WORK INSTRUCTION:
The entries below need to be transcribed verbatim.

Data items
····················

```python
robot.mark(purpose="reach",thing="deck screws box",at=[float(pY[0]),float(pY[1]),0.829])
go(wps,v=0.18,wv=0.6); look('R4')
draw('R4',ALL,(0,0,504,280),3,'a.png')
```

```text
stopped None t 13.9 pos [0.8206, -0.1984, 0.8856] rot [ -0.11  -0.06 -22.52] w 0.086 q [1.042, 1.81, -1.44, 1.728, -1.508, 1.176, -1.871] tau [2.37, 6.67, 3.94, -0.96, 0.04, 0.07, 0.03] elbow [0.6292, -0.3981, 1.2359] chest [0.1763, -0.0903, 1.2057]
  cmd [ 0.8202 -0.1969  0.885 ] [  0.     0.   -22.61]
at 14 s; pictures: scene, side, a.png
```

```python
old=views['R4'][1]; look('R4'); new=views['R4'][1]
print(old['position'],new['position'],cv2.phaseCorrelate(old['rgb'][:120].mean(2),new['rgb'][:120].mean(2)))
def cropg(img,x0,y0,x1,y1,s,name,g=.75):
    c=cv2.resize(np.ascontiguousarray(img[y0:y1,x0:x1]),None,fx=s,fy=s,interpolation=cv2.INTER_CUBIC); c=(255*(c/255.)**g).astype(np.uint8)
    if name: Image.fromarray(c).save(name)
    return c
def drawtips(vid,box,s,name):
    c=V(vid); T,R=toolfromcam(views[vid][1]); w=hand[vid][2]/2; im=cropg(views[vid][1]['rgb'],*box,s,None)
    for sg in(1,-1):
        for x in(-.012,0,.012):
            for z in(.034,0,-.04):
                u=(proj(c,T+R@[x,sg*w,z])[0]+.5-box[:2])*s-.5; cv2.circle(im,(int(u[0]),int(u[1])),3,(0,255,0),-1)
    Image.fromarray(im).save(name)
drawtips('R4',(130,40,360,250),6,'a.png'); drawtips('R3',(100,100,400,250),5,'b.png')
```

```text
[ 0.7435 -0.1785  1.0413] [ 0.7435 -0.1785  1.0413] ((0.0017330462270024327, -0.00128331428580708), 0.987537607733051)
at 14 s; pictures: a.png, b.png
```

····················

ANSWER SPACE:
```python
robot.mark(purpose="reach",thing="deck screws box",at=[float(pY[0]),float(pY[1]),0.829])
go(wps,v=0.18,wv=0.6); look('R4')
draw('R4',ALL,(0,0,504,280),3,'a.png')
```

```text
stopped None t 13.9 pos [0.8206, -0.1984, 0.8856] rot [ -0.11  -0.06 -22.52] w 0.086 q [1.042, 1.81, -1.44, 1.728, -1.508, 1.176, -1.871] tau [2.37, 6.67, 3.94, -0.96, 0.04, 0.07, 0.03] elbow [0.6292, -0.3981, 1.2359] chest [0.1763, -0.0903, 1.2057]
  cmd [ 0.8202 -0.1969  0.885 ] [  0.     0.   -22.61]
at 14 s; pictures: scene, side, a.png
```

```python
old=views['R4'][1]; look('R4'); new=views['R4'][1]
print(old['position'],new['position'],cv2.phaseCorrelate(old['rgb'][:120].mean(2),new['rgb'][:120].mean(2)))
def cropg(img,x0,y0,x1,y1,s,name,g=.75):
    c=cv2.resize(np.ascontiguousarray(img[y0:y1,x0:x1]),None,fx=s,fy=s,interpolation=cv2.INTER_CUBIC); c=(255*(c/255.)**g).astype(np.uint8)
    if name: Image.fromarray(c).save(name)
    return c
def drawtips(vid,box,s,name):
    c=V(vid); T,R=toolfromcam(views[vid][1]); w=hand[vid][2]/2; im=cropg(views[vid][1]['rgb'],*box,s,None)
    for sg in(1,-1):
        for x in(-.012,0,.012):
            for z in(.034,0,-.04):
                u=(proj(c,T+R@[x,sg*w,z])[0]+.5-box[:2])*s-.5; cv2.circle(im,(int(u[0]),int(u[1])),3,(0,255,0),-1)
    Image.fromarray(im).save(name)
drawtips('R4',(130,40,360,250),6,'a.png'); drawtips('R3',(100,100,400,250),5,'b.png')
```

```text
[ 0.7435 -0.1785  1.0413] [ 0.7435 -0.1785  1.0413] ((0.0017330462270024327, -0.00128331428580708), 0.987537607733051)
at 14 s; pictures: a.png, b.png
```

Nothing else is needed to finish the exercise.